Nienburg - Von Leif Rullhusen. Wenn die Segelwiesen tatsächlich irgendwann einmal bebaut werden, sind sie ein echtes Sahnestück. Das etwa zehn Hektar große Areal in Nienburg ist das größte innenstadtnahe potenzielle Baugebiet.

Wer allerdings anlässlich der ersten Pläne hoffte, zwischen Bärenfallgraben und Steinhuder Meerbach in naher Zukunft auf der Terrasse seines Eigenheims sitzen zu können, hat sich mittlerweile sicherlich längst an einem anderen Ort sein Traumhaus verwirklicht. Vor acht Jahren verfolgte die Stadt Nienburg bereits erste konkrete Ideen zur Realisierung eines Baugebietes. Passiert ist bislang nichts. Hochwassergefahr und ein kompliziertes Umlegungsverfahren waren zwei maßgebliche Gründe, die das Bauvorhaben in der Vergangenheit ausbremsten.

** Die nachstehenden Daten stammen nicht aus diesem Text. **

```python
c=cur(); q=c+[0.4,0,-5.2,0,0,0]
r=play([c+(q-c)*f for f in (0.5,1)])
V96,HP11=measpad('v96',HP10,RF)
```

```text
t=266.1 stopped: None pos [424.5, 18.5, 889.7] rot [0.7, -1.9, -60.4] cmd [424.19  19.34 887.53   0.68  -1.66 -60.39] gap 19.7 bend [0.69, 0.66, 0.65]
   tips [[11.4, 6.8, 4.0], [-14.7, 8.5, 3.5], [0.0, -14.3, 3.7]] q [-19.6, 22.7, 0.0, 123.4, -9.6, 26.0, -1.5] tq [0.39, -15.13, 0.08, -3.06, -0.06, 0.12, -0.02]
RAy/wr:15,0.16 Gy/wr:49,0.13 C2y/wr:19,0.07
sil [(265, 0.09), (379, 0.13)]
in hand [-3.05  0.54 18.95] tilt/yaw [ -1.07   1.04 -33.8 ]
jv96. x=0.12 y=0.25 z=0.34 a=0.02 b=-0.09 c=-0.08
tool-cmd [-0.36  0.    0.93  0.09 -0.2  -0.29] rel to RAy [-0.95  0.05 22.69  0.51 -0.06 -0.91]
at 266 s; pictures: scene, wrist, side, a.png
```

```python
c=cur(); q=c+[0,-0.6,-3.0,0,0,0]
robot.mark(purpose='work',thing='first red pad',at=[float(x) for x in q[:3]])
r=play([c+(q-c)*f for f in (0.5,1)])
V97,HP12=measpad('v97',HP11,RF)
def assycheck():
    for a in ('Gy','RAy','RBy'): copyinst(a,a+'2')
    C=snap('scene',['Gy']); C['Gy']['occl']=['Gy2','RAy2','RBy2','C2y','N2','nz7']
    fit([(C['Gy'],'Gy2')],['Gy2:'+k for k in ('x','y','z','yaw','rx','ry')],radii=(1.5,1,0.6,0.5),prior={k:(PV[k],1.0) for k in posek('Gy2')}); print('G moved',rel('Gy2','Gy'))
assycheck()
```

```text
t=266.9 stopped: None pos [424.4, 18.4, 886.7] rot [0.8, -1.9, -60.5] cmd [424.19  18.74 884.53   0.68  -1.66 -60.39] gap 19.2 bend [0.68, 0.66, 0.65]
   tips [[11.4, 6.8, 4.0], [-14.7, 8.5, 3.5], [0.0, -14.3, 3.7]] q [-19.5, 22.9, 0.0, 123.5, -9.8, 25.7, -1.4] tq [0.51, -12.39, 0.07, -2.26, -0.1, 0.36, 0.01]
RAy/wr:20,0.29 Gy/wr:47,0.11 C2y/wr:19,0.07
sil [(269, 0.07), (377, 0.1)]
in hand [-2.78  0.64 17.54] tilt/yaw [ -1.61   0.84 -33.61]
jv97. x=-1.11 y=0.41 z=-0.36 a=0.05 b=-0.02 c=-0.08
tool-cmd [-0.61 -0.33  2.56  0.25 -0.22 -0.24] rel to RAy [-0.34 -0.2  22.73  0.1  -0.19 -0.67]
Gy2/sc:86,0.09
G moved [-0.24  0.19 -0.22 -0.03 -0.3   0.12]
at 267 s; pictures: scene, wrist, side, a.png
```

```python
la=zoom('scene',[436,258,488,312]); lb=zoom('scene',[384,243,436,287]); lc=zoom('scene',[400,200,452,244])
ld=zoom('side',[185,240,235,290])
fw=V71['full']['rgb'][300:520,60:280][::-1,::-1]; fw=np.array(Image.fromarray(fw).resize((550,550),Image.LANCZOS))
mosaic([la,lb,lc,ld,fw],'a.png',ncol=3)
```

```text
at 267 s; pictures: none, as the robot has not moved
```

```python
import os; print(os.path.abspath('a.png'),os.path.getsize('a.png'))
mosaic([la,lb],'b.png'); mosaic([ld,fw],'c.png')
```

Nun kommt anscheinend wieder Schwung in das Thema. Nienburgs kommissarischer Chef-Stadtentwickler Michael Brede kündigte in der letzten Ratssitzung des vergangenen Jahres an, dass sich in diesem Jahr in Sachen Bebauung der Segelwiesen etwas tun werde. Und im morgigen Stadtentwicklungsausschuss stehen sie sogar auf der Tagesordnung – allerdings nur im nicht-öffentlichen Teil.

Dieser, vier Jahre alte Entwurf ist die Grundlage für die Bebauung der Segelwiesen.

Zum letzten Mal stand die geplante Bebauung der Segelwiesen im Frühjahr 2014 im Fokus von Politik und Stadtverwaltung. Damals war die Nienburger Entwicklungs- und Wirtschaftsförderungsgesellschaft (NEW) als Erschließungsträger beauftragt worden. Ein kurzfristiger Ankauf der benötigten Fläche seitens der NEW scheiterte augenscheinlich. Somit war ein langwieriges Umlegungsverfahren unausweichlich. Nienburgs Stadtverwaltung schweigt zum derzeitigen Planungsstand.

Die Äußerungen von Michael Brede im Stadtrat und das Auftauchen der Segelwiesen auf der Tagesordnung des Stadtentwicklungsausschusses im nichtöffentlichen Teil deuten allerdings darauf hin, dass das Umlegungsverfahren nun vor einem baldigen Abschluss stehen könnte. Sollte diese Hürde bewältigt sein, muss die NEW der Stadt Nienburg ein tragfähiges Bebauungs- und Erschließungskonzept vorlegen.

Einen Entwurf über die Bebauung der Segelwiesen besteht bereits seit vier Jahren. Ursprünglich gab es sogar zwei Varianten. Eine mit dem Titel „Leben am Wasser“, in der sich die Eigenheime um einen künstlichen See gruppieren, fand große Zustimmung in einer Bürgerbeteiligung, wurde aber damals vom Stadtentwicklungsausschuss zugunsten einer Variante ohne Wasserfläche verworfen. Der Grund: Sie hätte für einen Teilbereich eine hochwasserverträgliche Bauweise erfordert.